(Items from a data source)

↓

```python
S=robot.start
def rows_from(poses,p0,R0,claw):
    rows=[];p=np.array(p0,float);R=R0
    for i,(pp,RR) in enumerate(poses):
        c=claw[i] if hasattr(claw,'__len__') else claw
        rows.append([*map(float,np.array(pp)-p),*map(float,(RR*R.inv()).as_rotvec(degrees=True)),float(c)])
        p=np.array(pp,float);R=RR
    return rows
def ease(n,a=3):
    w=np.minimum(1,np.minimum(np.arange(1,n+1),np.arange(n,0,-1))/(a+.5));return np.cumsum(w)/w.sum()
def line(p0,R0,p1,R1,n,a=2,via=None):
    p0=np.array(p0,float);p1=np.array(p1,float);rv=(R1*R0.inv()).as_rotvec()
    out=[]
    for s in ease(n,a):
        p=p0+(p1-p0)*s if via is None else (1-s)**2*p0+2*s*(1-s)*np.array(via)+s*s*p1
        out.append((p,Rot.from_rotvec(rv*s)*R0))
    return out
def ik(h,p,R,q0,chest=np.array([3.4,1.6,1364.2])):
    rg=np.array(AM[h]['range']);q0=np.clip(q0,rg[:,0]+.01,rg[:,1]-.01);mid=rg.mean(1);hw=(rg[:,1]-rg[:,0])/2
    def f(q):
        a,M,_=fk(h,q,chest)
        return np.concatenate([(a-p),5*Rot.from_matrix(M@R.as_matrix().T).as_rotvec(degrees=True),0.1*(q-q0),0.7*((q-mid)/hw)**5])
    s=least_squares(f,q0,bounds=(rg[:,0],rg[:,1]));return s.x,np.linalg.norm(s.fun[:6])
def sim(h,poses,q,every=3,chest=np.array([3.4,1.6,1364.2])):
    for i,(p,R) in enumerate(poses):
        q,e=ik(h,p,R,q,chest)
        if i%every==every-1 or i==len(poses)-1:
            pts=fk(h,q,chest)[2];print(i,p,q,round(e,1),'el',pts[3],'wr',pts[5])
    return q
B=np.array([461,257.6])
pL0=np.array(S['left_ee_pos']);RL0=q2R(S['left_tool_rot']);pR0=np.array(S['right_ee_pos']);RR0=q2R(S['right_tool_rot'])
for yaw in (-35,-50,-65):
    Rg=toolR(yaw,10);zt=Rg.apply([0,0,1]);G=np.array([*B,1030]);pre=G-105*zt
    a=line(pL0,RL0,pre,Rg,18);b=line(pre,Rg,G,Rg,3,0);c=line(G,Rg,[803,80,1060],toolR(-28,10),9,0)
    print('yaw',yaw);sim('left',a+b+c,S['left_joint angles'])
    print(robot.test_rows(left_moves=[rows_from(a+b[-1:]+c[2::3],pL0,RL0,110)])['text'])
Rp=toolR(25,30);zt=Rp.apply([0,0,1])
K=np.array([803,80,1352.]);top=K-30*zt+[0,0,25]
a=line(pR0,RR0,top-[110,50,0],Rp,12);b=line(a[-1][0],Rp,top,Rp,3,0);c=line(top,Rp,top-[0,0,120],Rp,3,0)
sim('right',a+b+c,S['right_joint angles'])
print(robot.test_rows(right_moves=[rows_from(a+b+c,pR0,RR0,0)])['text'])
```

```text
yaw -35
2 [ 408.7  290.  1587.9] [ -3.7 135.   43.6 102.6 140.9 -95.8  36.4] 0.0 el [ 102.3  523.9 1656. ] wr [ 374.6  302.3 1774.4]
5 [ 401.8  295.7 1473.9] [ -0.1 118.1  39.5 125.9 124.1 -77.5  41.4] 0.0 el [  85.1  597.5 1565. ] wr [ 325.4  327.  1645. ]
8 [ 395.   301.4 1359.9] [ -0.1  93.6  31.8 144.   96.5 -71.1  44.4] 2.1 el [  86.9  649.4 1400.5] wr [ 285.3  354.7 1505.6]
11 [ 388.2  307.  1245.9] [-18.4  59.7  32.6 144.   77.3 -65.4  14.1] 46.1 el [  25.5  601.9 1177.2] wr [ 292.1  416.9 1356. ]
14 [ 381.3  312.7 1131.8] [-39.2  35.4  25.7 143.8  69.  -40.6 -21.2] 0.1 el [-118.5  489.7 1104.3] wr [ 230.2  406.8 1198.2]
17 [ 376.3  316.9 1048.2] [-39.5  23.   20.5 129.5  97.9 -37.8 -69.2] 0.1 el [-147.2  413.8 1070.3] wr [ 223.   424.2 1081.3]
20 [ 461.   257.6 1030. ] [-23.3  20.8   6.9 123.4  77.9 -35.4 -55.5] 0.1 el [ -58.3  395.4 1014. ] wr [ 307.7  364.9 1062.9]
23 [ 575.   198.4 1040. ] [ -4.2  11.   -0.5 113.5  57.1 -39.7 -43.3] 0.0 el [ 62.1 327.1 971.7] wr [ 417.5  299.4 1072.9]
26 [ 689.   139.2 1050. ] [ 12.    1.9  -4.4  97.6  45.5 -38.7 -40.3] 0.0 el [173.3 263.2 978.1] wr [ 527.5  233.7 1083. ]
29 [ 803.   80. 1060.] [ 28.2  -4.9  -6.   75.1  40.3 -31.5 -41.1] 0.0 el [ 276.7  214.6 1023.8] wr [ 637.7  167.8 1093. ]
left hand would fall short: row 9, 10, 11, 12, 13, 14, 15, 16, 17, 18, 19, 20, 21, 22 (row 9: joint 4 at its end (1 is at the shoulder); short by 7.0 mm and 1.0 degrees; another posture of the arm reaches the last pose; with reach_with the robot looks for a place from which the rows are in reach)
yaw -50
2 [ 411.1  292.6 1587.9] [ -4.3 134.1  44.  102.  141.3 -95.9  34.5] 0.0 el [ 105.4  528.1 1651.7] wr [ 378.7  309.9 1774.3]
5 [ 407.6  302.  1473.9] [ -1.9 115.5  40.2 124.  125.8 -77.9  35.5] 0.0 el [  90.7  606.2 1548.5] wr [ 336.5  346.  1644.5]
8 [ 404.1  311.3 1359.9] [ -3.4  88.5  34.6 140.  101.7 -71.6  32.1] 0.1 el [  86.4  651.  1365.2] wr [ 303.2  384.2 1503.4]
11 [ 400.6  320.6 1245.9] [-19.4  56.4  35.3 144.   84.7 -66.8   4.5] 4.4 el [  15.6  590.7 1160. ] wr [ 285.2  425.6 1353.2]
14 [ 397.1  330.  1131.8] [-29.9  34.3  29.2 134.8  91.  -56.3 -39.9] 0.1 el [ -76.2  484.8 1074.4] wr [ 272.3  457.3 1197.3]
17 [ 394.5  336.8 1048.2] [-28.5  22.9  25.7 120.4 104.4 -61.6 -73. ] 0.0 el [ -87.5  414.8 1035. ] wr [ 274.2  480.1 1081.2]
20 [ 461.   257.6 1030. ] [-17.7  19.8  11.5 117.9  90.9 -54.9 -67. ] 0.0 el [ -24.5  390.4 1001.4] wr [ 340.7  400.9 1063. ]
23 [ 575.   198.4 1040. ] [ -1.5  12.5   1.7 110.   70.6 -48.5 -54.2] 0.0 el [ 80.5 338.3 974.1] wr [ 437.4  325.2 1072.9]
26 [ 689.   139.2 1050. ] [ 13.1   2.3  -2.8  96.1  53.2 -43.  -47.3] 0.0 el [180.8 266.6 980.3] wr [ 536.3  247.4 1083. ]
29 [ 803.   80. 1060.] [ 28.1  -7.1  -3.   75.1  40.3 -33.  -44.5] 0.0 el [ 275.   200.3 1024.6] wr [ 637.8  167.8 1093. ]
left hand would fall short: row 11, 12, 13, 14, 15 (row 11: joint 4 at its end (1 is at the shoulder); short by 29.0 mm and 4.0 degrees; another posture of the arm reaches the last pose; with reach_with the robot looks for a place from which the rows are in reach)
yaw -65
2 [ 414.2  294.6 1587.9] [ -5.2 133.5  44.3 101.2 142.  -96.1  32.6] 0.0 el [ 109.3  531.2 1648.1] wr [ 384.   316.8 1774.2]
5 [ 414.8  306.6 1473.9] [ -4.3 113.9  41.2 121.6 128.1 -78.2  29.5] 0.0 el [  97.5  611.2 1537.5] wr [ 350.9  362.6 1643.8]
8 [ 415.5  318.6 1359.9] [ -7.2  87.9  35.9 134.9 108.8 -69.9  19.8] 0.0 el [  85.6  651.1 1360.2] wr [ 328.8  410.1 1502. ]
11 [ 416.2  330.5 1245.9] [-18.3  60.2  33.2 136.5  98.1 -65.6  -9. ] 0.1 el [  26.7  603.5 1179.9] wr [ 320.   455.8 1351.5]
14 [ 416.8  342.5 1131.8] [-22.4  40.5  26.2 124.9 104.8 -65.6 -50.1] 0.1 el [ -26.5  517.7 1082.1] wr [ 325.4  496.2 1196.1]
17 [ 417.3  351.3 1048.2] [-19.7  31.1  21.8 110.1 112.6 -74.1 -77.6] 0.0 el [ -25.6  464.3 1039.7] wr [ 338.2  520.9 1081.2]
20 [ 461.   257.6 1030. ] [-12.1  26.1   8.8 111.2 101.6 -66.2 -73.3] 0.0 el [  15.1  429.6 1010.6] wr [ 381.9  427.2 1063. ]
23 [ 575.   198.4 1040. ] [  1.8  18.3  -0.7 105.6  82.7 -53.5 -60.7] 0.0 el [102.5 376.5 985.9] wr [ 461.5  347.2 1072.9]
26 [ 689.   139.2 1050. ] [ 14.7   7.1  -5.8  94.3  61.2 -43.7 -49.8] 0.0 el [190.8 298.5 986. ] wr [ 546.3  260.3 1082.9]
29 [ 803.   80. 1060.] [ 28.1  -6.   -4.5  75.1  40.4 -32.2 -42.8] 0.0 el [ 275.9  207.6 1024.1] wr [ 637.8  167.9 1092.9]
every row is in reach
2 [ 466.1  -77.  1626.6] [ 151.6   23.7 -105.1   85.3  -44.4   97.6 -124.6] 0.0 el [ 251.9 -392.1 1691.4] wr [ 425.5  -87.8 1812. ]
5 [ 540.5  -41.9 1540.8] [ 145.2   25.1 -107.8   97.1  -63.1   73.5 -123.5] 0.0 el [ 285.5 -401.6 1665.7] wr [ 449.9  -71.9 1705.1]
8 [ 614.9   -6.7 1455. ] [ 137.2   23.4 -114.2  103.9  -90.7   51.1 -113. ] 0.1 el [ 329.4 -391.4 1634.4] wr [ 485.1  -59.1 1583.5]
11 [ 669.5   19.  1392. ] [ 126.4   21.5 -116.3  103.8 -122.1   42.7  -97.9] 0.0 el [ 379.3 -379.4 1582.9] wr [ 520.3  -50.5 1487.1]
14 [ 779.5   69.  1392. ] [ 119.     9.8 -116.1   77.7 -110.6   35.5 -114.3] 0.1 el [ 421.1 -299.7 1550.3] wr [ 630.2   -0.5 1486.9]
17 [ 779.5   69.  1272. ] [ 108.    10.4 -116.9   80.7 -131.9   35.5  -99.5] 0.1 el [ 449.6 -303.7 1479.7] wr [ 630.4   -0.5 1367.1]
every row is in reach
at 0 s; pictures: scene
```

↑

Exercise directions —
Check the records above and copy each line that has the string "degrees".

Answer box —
        rows.append([*map(float,np.array(pp)-p),*map(float,(RR*R.inv()).as_rotvec(degrees=True)),float(c)])
        return np.concatenate([(a-p),5*Rot.from_matrix(M@R.as_matrix().T).as_rotvec(degrees=True),0.1*(q-q0),0.7*((q-mid)/hw)**5])
left hand would fall short: row 9, 10, 11, 12, 13, 14, 15, 16, 17, 18, 19, 20, 21, 22 (row 9: joint 4 at its end (1 is at the shoulder); short by 7.0 mm and 1.0 degrees; another posture of the arm reaches the last pose; with reach_with the robot looks for a place from which the rows are in reach)
left hand would fall short: row 11, 12, 13, 14, 15 (row 11: joint 4 at its end (1 is at the shoulder); short by 29.0 mm and 4.0 degrees; another posture of the arm reaches the last pose; with reach_with the robot looks for a place from which the rows are in reach)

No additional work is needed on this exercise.